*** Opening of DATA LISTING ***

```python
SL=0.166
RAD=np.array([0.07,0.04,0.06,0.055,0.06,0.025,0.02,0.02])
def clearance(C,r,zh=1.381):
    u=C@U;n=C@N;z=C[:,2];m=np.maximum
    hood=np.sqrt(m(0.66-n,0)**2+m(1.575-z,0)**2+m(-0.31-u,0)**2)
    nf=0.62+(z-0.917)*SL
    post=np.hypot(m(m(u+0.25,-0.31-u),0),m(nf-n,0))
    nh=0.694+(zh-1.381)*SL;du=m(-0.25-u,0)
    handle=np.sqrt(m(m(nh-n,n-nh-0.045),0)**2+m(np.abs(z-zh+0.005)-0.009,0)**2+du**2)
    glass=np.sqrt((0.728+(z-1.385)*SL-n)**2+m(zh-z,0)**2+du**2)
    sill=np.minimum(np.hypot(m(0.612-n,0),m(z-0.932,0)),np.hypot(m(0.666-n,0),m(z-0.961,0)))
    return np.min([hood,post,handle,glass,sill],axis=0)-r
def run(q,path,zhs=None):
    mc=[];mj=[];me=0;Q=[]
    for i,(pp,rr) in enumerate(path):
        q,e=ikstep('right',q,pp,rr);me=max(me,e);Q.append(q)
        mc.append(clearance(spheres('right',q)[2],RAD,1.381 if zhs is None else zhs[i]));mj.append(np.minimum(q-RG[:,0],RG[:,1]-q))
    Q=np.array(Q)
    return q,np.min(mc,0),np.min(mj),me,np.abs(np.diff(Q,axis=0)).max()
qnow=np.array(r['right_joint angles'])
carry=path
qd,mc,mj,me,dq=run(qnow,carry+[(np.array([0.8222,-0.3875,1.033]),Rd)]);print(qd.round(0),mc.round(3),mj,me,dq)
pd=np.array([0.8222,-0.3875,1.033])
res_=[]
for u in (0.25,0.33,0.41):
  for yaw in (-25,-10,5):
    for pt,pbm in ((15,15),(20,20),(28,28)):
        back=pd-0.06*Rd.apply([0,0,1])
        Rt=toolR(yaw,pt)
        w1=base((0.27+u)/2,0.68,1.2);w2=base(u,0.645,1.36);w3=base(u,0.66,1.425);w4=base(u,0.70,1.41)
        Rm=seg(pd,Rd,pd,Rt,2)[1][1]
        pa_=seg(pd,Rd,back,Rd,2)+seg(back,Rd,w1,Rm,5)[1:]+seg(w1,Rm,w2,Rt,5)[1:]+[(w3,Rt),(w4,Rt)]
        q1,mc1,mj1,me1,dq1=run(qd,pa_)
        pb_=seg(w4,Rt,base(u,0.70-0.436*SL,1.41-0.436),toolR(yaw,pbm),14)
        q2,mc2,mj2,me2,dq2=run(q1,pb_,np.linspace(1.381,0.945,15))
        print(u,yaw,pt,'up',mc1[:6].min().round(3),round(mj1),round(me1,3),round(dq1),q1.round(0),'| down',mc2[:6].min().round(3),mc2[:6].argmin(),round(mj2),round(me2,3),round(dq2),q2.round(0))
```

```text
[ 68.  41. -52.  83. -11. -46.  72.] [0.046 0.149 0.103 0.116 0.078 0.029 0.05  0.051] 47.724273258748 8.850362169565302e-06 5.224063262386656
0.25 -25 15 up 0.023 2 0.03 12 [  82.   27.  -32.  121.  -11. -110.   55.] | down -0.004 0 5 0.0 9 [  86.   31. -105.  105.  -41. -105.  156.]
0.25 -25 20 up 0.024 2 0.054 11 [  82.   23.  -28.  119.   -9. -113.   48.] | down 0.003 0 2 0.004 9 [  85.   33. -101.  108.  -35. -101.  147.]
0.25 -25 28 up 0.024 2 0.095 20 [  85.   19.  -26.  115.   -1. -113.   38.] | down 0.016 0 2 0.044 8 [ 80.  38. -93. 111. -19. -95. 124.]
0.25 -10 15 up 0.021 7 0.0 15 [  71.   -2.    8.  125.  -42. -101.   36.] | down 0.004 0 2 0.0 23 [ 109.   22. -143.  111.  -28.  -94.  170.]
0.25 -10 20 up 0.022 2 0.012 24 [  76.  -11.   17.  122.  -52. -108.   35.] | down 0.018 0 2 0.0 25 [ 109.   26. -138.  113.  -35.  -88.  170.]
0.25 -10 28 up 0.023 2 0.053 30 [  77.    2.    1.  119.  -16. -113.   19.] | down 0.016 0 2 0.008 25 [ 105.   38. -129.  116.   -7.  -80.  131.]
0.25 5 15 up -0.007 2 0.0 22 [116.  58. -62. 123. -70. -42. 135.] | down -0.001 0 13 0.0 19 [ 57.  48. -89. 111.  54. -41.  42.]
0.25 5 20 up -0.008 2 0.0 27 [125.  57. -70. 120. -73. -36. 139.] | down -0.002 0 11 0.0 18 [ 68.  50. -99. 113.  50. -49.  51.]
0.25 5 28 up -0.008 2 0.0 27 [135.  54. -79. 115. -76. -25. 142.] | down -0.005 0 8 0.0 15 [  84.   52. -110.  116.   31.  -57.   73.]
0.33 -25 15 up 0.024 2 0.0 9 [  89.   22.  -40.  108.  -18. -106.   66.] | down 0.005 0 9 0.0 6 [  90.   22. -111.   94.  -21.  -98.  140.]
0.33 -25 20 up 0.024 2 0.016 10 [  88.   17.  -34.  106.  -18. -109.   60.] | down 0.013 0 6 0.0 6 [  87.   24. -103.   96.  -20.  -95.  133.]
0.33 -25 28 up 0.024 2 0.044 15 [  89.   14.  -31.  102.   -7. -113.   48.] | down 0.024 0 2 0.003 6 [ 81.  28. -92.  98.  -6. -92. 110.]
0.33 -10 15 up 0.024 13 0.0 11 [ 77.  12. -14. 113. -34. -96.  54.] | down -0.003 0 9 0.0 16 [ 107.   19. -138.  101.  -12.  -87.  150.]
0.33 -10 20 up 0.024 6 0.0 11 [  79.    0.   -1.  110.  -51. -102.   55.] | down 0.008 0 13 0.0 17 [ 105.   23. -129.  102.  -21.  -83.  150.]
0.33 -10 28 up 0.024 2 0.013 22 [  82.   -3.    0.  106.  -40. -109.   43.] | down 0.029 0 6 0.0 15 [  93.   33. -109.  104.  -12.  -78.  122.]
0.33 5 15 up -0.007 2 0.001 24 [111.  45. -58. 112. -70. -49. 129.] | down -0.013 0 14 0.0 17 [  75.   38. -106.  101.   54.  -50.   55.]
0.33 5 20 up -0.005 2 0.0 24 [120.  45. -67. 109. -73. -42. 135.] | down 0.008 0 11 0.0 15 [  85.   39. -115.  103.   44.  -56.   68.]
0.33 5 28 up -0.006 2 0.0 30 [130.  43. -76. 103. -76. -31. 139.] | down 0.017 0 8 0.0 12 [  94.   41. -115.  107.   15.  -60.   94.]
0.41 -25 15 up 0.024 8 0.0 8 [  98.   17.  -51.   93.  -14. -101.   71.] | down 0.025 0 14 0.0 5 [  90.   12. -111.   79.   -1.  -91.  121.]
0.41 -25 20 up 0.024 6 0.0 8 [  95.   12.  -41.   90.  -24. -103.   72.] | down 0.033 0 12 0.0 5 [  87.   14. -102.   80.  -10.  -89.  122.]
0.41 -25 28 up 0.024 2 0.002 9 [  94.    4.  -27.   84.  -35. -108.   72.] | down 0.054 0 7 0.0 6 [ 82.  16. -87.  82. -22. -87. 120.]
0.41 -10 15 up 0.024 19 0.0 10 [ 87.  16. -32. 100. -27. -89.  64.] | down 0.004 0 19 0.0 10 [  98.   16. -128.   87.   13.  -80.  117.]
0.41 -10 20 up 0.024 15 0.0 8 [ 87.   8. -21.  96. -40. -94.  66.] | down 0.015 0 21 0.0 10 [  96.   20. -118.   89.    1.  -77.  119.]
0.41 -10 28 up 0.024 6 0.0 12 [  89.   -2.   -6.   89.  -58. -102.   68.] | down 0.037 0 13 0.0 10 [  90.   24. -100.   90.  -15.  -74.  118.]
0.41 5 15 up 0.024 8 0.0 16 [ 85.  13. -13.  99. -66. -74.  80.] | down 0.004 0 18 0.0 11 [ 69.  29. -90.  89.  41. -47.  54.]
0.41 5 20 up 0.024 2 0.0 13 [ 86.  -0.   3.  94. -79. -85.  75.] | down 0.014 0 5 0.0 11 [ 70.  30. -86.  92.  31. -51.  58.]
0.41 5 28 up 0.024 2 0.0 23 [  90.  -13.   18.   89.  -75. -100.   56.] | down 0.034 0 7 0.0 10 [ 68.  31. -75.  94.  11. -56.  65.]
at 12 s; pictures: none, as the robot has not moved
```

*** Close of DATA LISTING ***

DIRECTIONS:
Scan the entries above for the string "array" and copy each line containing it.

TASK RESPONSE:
RAD=np.array([0.07,0.04,0.06,0.055,0.06,0.025,0.02,0.02])
    Q=np.array(Q)
qnow=np.array(r['right_joint angles'])
qd,mc,mj,me,dq=run(qnow,carry+[(np.array([0.8222,-0.3875,1.033]),Rd)]);print(qd.round(0),mc.round(3),mj,me,dq)
pd=np.array([0.8222,-0.3875,1.033])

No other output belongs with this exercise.